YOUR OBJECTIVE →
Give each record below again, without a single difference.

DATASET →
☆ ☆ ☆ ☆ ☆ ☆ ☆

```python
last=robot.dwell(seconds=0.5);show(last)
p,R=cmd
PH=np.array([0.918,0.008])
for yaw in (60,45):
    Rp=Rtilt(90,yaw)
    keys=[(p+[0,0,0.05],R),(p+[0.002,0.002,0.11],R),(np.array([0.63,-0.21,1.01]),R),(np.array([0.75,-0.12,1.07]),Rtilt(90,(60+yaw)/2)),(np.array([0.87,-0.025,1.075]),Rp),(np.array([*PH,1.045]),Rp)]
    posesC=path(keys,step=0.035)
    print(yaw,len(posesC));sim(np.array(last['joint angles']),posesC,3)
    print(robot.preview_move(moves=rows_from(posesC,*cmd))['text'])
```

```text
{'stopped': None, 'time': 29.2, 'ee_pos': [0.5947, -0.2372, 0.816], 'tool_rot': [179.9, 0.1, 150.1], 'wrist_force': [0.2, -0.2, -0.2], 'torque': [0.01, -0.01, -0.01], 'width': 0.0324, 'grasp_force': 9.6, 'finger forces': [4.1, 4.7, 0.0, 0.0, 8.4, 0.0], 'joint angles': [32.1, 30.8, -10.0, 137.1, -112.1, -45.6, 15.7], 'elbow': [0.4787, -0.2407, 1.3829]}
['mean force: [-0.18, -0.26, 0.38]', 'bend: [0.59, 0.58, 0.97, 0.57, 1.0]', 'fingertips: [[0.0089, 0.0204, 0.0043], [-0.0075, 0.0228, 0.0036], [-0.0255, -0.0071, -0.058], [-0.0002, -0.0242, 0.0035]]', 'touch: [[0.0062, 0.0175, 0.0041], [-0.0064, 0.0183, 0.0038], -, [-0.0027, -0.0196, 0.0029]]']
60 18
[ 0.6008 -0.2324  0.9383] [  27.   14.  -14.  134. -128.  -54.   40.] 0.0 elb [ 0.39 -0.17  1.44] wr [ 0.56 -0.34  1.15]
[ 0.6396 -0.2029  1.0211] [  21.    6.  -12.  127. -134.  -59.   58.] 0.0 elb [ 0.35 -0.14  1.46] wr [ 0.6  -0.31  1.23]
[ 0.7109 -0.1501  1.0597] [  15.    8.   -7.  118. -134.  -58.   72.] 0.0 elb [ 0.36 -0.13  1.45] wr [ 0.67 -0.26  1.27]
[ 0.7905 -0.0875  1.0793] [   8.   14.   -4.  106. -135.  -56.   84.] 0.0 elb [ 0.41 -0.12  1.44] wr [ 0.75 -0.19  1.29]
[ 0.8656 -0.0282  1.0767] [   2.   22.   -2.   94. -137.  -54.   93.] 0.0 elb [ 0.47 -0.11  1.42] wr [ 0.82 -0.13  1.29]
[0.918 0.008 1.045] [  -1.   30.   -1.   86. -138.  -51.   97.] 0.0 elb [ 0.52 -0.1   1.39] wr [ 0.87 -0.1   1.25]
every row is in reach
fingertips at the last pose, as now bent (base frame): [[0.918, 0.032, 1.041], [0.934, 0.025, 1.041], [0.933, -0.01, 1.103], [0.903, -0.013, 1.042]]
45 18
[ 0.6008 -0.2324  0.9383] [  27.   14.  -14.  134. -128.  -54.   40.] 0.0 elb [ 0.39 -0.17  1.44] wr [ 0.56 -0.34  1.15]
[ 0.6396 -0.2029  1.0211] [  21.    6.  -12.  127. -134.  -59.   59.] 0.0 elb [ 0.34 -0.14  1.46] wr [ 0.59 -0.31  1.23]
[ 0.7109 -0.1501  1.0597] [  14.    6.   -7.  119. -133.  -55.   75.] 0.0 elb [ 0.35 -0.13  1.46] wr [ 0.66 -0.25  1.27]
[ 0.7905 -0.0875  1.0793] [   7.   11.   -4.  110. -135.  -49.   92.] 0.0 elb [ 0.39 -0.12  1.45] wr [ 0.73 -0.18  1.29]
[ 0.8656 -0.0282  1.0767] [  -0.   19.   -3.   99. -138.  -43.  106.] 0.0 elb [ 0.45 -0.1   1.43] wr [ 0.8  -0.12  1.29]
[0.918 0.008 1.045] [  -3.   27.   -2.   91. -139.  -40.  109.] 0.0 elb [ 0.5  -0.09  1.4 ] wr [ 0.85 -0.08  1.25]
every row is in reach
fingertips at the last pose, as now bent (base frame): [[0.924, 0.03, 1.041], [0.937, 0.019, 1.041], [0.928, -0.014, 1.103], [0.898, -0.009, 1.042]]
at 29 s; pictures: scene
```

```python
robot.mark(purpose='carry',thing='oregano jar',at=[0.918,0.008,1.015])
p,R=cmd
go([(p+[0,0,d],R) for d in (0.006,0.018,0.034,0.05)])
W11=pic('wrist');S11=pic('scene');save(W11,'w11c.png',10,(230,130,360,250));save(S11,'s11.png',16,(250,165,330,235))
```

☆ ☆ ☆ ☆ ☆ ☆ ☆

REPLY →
```python
last=robot.dwell(seconds=0.5);show(last)
p,R=cmd
PH=np.array([0.918,0.008])
for yaw in (60,45):
    Rp=Rtilt(90,yaw)
    keys=[(p+[0,0,0.05],R),(p+[0.002,0.002,0.11],R),(np.array([0.63,-0.21,1.01]),R),(np.array([0.75,-0.12,1.07]),Rtilt(90,(60+yaw)/2)),(np.array([0.87,-0.025,1.075]),Rp),(np.array([*PH,1.045]),Rp)]
    posesC=path(keys,step=0.035)
    print(yaw,len(posesC));sim(np.array(last['joint angles']),posesC,3)
    print(robot.preview_move(moves=rows_from(posesC,*cmd))['text'])
```

```text
{'stopped': None, 'time': 29.2, 'ee_pos': [0.5947, -0.2372, 0.816], 'tool_rot': [179.9, 0.1, 150.1], 'wrist_force': [0.2, -0.2, -0.2], 'torque': [0.01, -0.01, -0.01], 'width': 0.0324, 'grasp_force': 9.6, 'finger forces': [4.1, 4.7, 0.0, 0.0, 8.4, 0.0], 'joint angles': [32.1, 30.8, -10.0, 137.1, -112.1, -45.6, 15.7], 'elbow': [0.4787, -0.2407, 1.3829]}
['mean force: [-0.18, -0.26, 0.38]', 'bend: [0.59, 0.58, 0.97, 0.57, 1.0]', 'fingertips: [[0.0089, 0.0204, 0.0043], [-0.0075, 0.0228, 0.0036], [-0.0255, -0.0071, -0.058], [-0.0002, -0.0242, 0.0035]]', 'touch: [[0.0062, 0.0175, 0.0041], [-0.0064, 0.0183, 0.0038], -, [-0.0027, -0.0196, 0.0029]]']
60 18
[ 0.6008 -0.2324  0.9383] [  27.   14.  -14.  134. -128.  -54.   40.] 0.0 elb [ 0.39 -0.17  1.44] wr [ 0.56 -0.34  1.15]
[ 0.6396 -0.2029  1.0211] [  21.    6.  -12.  127. -134.  -59.   58.] 0.0 elb [ 0.35 -0.14  1.46] wr [ 0.6  -0.31  1.23]
[ 0.7109 -0.1501  1.0597] [  15.    8.   -7.  118. -134.  -58.   72.] 0.0 elb [ 0.36 -0.13  1.45] wr [ 0.67 -0.26  1.27]
[ 0.7905 -0.0875  1.0793] [   8.   14.   -4.  106. -135.  -56.   84.] 0.0 elb [ 0.41 -0.12  1.44] wr [ 0.75 -0.19  1.29]
[ 0.8656 -0.0282  1.0767] [   2.   22.   -2.   94. -137.  -54.   93.] 0.0 elb [ 0.47 -0.11  1.42] wr [ 0.82 -0.13  1.29]
[0.918 0.008 1.045] [  -1.   30.   -1.   86. -138.  -51.   97.] 0.0 elb [ 0.52 -0.1   1.39] wr [ 0.87 -0.1   1.25]
every row is in reach
fingertips at the last pose, as now bent (base frame): [[0.918, 0.032, 1.041], [0.934, 0.025, 1.041], [0.933, -0.01, 1.103], [0.903, -0.013, 1.042]]
45 18
[ 0.6008 -0.2324  0.9383] [  27.   14.  -14.  134. -128.  -54.   40.] 0.0 elb [ 0.39 -0.17  1.44] wr [ 0.56 -0.34  1.15]
[ 0.6396 -0.2029  1.0211] [  21.    6.  -12.  127. -134.  -59.   59.] 0.0 elb [ 0.34 -0.14  1.46] wr [ 0.59 -0.31  1.23]
[ 0.7109 -0.1501  1.0597] [  14.    6.   -7.  119. -133.  -55.   75.] 0.0 elb [ 0.35 -0.13  1.46] wr [ 0.66 -0.25  1.27]
[ 0.7905 -0.0875  1.0793] [   7.   11.   -4.  110. -135.  -49.   92.] 0.0 elb [ 0.39 -0.12  1.45] wr [ 0.73 -0.18  1.29]
[ 0.8656 -0.0282  1.0767] [  -0.   19.   -3.   99. -138.  -43.  106.] 0.0 elb [ 0.45 -0.1   1.43] wr [ 0.8  -0.12  1.29]
[0.918 0.008 1.045] [  -3.   27.   -2.   91. -139.  -40.  109.] 0.0 elb [ 0.5  -0.09  1.4 ] wr [ 0.85 -0.08  1.25]
every row is in reach
fingertips at the last pose, as now bent (base frame): [[0.924, 0.03, 1.041], [0.937, 0.019, 1.041], [0.928, -0.014, 1.103], [0.898, -0.009, 1.042]]
at 29 s; pictures: scene
```

```python
robot.mark(purpose='carry',thing='oregano jar',at=[0.918,0.008,1.015])
p,R=cmd
go([(p+[0,0,d],R) for d in (0.006,0.018,0.034,0.05)])
W11=pic('wrist');S11=pic('scene');save(W11,'w11c.png',10,(230,130,360,250));save(S11,'s11.png',16,(250,165,330,235))
```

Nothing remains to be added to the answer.